= Debarment =

Legal state of being excluded from certain rights or privileges

Debarment is the state of being excluded from enjoying certain possessions, rights, privileges, or practices and the act of prevention by legal means. For example, companies can be debarred from contracts due to allegations of fraud, mismanagement, and similar improprieties. Firms, individuals, and non-governmental organizations can be debarred.

In cross-debarment, organizations and agencies agree to mutually exclude others based on debarment by affiliates.

== Generic Drug Enforcement Act ==
The Generic Drug Enforcement Act of 1992 authorized the United States Food and Drug Administration to debar individuals and companies convicted of felonies that corrupt drug regulation from being involved in the development and approval of generic drugs.
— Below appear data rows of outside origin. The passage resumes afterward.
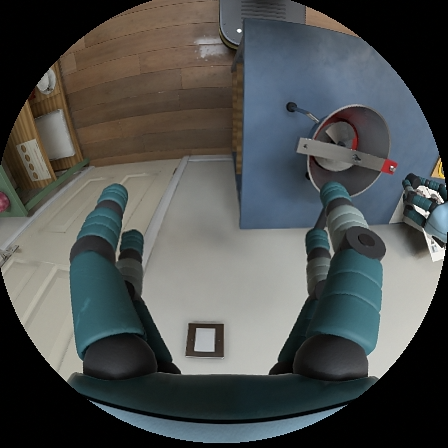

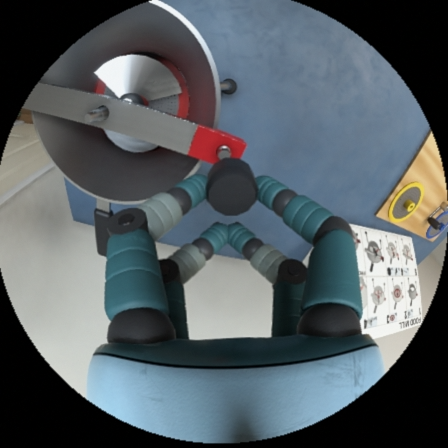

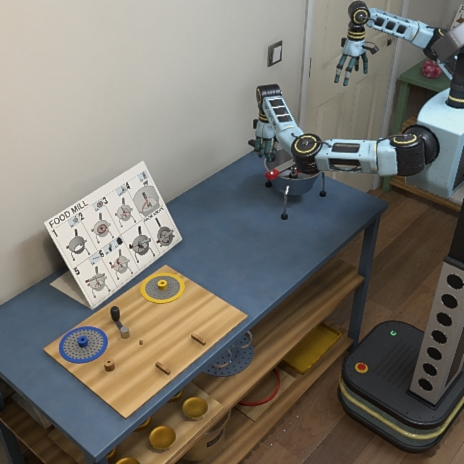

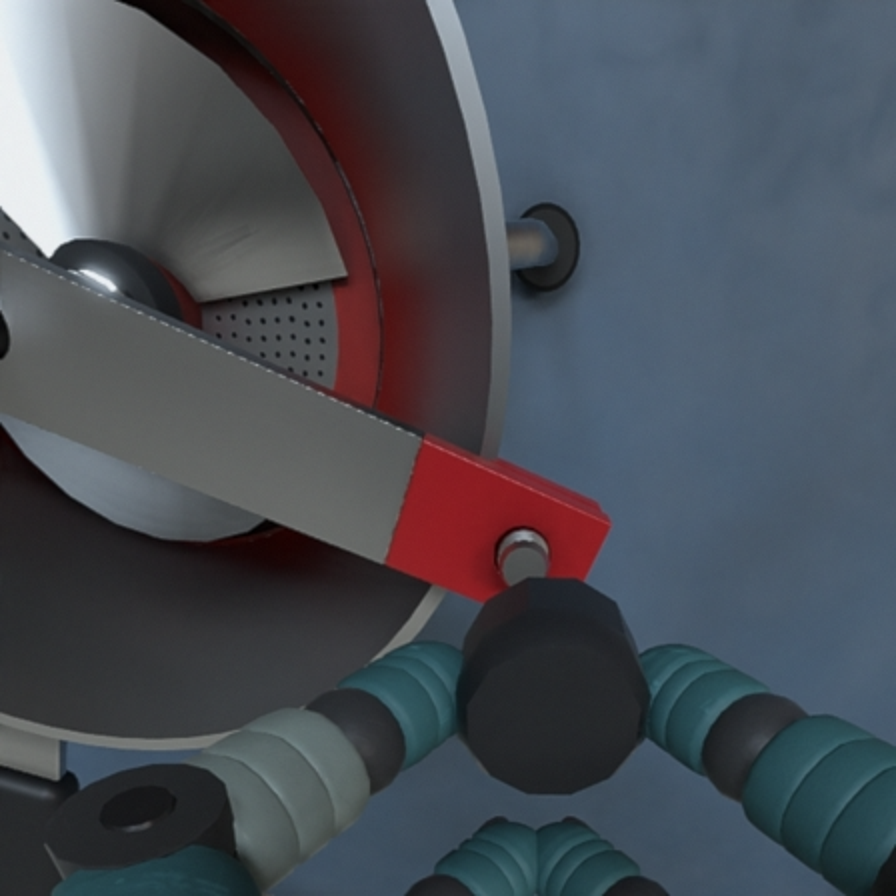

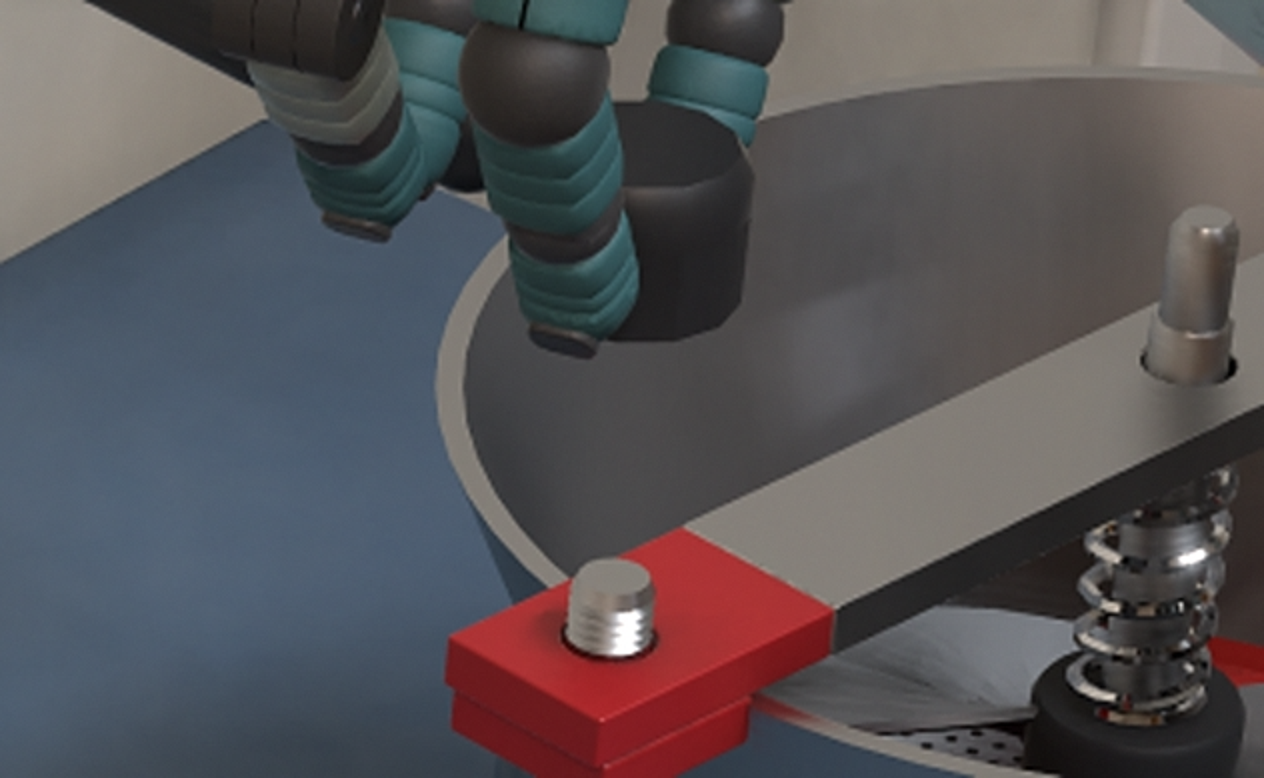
As of April 2009, the FDA has debarred 73 persons, an average of less than five per year, of which all but 9 were permanently debarred. The FDA debarred a corporate entity for the first time on March 1, 2018.

=== Constitutional issues ===
In the earliest debarment cases, following the passage of the laws permitting the imposition of this penalty, the penalty was imposed on persons who had committed the offending acts had done so before the passage of those laws. They therefore argued that the application of this penalty to them was an unconstitutional ex post facto application of the law. Another constitutional issue raised was double jeopardy, it being argued that persons who had been tried, convicted, and sentenced to a particular punishment by a court of law could not be further penalized for the same offense. The courts rejected these arguments based on the finding that debarment was not intended as a punishment but rather as a means of protecting the public from persons who had exhibited the capacity for engaging in such conduct.